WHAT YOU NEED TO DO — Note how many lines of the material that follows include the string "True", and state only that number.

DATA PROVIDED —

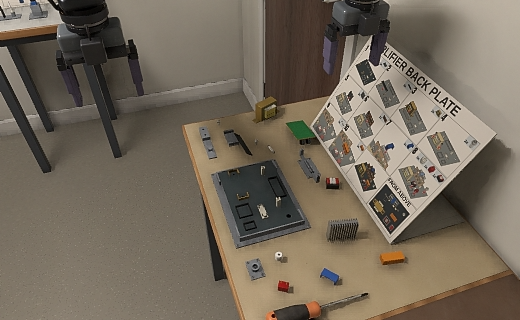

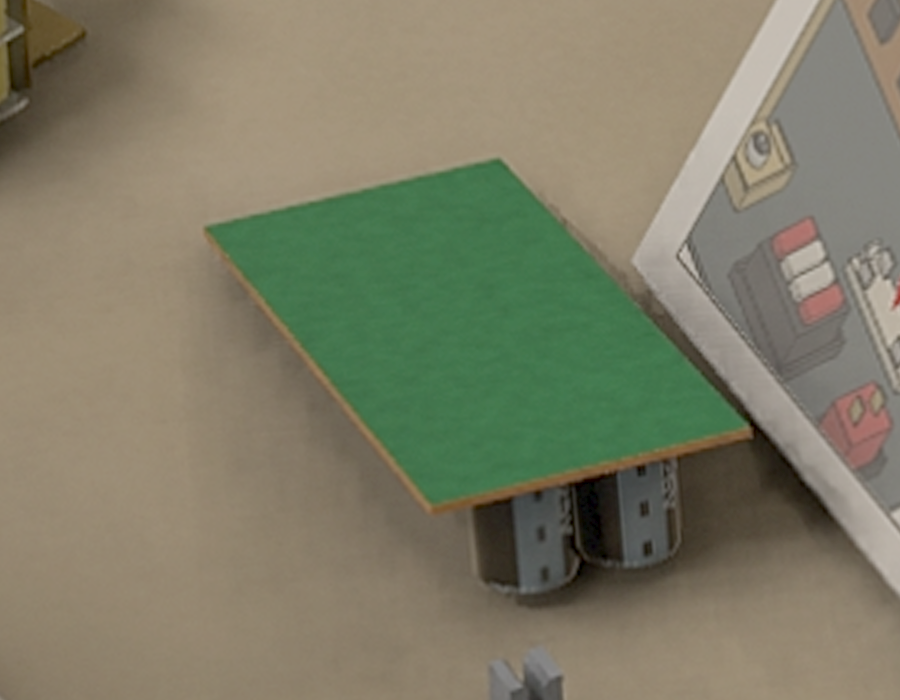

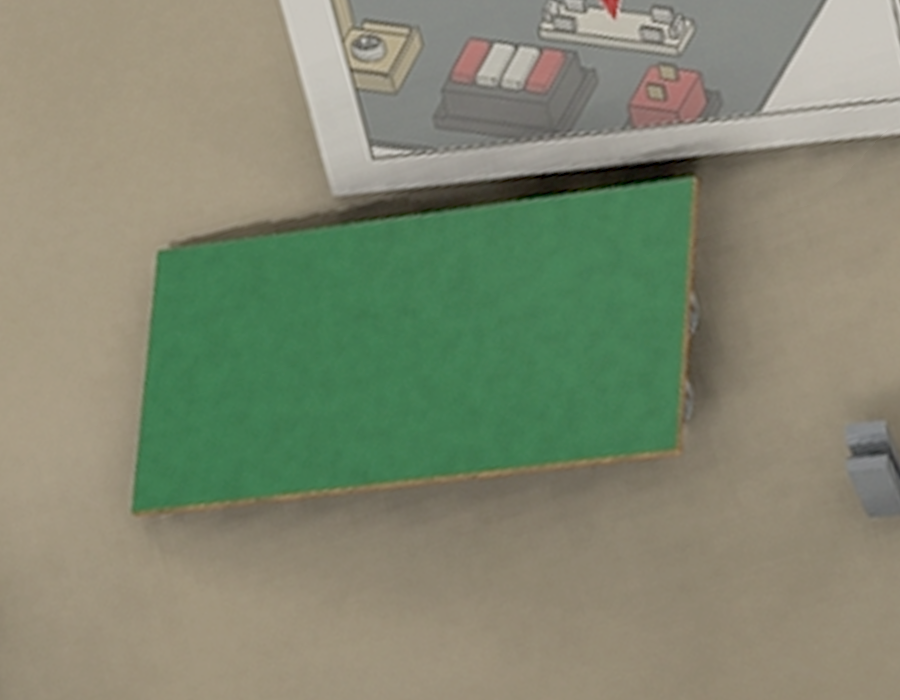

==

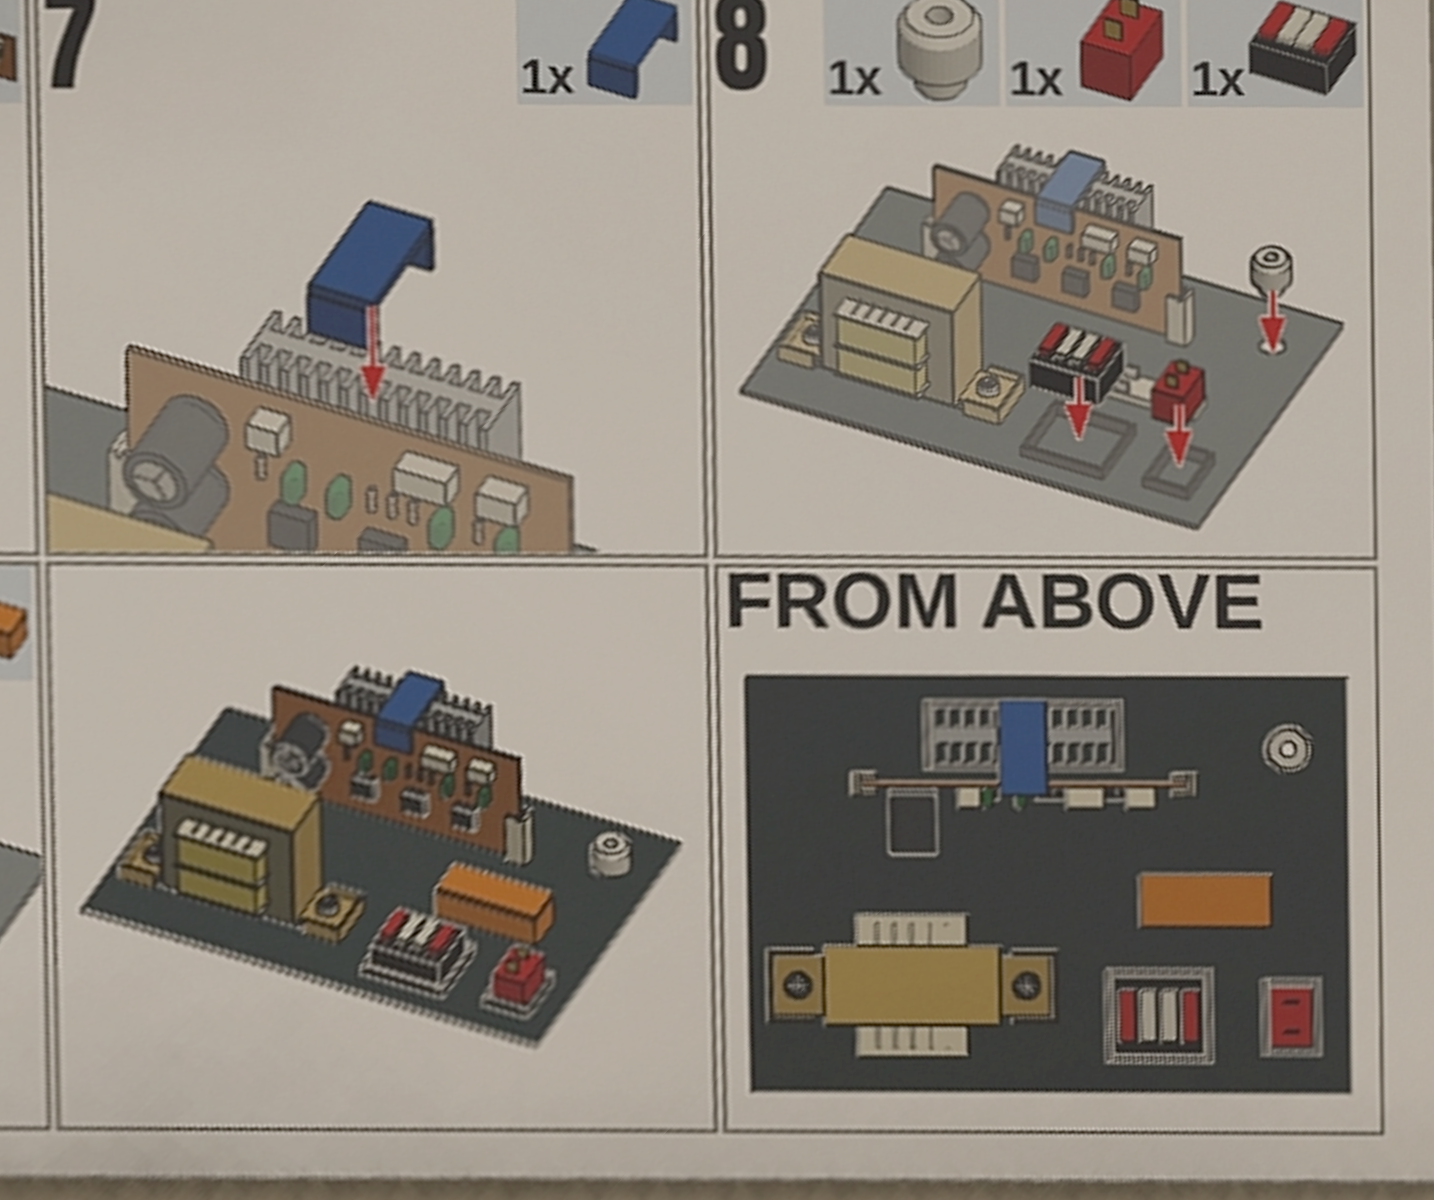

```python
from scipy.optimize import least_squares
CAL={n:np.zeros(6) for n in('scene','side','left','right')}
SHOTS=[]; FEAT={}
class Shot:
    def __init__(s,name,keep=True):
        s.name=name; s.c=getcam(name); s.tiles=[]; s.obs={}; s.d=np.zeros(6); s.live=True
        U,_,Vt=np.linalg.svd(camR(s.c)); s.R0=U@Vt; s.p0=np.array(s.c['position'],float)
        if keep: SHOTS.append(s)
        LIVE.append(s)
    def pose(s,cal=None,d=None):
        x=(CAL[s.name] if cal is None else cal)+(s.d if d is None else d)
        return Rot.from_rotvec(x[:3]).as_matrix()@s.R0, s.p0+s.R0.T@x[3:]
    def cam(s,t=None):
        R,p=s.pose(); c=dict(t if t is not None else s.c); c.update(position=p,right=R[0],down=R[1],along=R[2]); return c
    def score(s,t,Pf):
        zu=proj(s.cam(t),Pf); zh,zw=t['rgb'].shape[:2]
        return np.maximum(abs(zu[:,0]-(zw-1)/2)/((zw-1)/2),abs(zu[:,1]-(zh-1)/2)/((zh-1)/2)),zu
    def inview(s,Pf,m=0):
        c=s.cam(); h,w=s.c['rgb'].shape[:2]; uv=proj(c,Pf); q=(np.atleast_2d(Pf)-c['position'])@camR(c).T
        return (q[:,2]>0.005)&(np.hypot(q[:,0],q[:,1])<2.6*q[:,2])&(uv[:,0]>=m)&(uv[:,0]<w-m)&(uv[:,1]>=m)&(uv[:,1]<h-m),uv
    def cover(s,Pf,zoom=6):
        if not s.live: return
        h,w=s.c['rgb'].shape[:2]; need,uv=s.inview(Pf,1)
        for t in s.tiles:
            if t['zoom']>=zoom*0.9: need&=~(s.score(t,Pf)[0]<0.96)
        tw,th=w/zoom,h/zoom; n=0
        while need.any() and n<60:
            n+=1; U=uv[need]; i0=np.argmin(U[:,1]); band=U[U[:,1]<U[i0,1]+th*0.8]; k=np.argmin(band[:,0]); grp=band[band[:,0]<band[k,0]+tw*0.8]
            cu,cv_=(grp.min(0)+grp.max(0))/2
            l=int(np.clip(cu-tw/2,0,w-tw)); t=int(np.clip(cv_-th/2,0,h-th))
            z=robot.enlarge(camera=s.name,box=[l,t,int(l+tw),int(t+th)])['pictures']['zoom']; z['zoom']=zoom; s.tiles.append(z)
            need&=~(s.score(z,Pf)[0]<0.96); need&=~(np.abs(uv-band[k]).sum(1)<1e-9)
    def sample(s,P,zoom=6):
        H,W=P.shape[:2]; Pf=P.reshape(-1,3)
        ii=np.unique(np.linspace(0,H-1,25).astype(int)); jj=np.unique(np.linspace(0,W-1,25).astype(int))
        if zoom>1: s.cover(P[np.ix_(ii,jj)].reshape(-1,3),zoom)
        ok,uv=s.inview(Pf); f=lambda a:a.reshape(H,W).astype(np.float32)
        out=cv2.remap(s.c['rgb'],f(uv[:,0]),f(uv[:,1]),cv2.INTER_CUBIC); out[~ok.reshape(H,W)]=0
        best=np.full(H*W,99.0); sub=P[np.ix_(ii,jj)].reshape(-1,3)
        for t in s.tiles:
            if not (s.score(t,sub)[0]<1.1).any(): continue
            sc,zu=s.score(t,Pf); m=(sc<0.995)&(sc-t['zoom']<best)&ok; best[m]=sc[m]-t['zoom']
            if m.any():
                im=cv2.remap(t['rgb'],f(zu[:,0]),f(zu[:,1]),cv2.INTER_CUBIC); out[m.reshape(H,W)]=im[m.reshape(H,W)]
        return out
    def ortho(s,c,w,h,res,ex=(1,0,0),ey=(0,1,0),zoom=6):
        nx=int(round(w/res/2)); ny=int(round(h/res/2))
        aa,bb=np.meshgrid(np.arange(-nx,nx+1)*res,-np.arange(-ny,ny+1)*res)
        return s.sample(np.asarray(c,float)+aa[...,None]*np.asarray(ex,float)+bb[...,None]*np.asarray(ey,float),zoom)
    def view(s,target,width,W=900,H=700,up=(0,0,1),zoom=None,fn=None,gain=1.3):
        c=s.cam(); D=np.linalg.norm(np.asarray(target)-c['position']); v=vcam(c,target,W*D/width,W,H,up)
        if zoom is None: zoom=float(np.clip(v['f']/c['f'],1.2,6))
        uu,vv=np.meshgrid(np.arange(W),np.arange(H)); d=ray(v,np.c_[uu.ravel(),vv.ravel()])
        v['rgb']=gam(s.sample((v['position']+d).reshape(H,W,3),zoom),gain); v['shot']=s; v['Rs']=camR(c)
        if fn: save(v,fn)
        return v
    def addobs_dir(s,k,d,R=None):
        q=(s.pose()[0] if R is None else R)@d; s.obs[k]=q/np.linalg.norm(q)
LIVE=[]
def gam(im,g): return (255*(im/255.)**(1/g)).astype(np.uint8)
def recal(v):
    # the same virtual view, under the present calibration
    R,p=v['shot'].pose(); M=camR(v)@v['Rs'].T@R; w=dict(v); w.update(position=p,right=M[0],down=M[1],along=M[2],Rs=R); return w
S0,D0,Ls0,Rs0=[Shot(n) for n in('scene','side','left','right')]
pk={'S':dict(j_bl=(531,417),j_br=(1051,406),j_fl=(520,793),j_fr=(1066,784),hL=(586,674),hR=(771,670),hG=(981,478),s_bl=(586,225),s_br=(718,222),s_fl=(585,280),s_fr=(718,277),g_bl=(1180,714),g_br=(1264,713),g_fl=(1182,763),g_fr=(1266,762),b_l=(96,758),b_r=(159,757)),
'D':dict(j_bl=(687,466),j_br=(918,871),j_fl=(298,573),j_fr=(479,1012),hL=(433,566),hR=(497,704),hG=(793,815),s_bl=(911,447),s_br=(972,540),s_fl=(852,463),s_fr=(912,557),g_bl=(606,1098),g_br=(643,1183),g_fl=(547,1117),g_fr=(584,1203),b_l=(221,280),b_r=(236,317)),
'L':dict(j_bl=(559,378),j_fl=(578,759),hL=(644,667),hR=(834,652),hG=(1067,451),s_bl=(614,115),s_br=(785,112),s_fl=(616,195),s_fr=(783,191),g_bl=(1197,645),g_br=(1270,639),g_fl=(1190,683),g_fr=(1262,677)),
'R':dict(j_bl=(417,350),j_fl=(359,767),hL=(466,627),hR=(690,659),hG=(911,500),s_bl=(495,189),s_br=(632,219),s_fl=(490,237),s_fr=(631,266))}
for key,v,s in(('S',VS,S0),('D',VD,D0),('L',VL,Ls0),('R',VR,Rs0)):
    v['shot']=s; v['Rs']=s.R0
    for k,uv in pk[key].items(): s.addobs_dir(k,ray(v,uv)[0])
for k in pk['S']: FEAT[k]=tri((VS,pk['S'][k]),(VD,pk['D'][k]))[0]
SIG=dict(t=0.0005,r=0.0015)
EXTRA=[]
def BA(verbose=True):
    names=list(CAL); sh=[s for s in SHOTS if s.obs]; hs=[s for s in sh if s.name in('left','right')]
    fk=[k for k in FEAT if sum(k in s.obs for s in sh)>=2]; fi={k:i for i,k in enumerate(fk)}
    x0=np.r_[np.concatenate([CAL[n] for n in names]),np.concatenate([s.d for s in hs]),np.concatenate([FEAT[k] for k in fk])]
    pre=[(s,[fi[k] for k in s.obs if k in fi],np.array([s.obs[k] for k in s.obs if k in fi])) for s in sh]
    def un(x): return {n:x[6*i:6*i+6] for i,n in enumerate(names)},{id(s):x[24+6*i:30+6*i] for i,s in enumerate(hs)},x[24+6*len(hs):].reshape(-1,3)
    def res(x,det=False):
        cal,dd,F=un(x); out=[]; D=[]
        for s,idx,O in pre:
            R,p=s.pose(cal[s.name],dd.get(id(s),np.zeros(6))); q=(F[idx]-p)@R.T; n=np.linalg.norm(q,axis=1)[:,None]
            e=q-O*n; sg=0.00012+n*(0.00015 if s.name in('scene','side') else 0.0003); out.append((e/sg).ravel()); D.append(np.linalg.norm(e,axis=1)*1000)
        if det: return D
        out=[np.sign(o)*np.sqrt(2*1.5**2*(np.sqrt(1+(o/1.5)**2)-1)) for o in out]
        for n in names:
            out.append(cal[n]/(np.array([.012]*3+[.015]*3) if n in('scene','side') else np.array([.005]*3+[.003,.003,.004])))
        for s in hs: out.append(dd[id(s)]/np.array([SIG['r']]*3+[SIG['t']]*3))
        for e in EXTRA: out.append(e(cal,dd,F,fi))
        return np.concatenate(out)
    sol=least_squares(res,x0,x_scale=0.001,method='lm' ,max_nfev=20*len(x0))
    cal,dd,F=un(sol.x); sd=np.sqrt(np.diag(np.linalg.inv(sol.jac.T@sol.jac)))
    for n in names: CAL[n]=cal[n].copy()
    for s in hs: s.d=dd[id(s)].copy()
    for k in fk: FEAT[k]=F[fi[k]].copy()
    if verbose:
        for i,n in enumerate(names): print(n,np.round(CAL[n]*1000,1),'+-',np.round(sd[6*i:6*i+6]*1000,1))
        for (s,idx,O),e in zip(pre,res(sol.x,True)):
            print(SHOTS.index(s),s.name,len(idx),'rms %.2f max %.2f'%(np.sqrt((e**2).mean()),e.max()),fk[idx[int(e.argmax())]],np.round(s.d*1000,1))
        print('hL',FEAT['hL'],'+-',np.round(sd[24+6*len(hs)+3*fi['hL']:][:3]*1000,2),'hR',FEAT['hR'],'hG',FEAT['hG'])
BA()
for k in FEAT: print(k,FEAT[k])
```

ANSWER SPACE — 4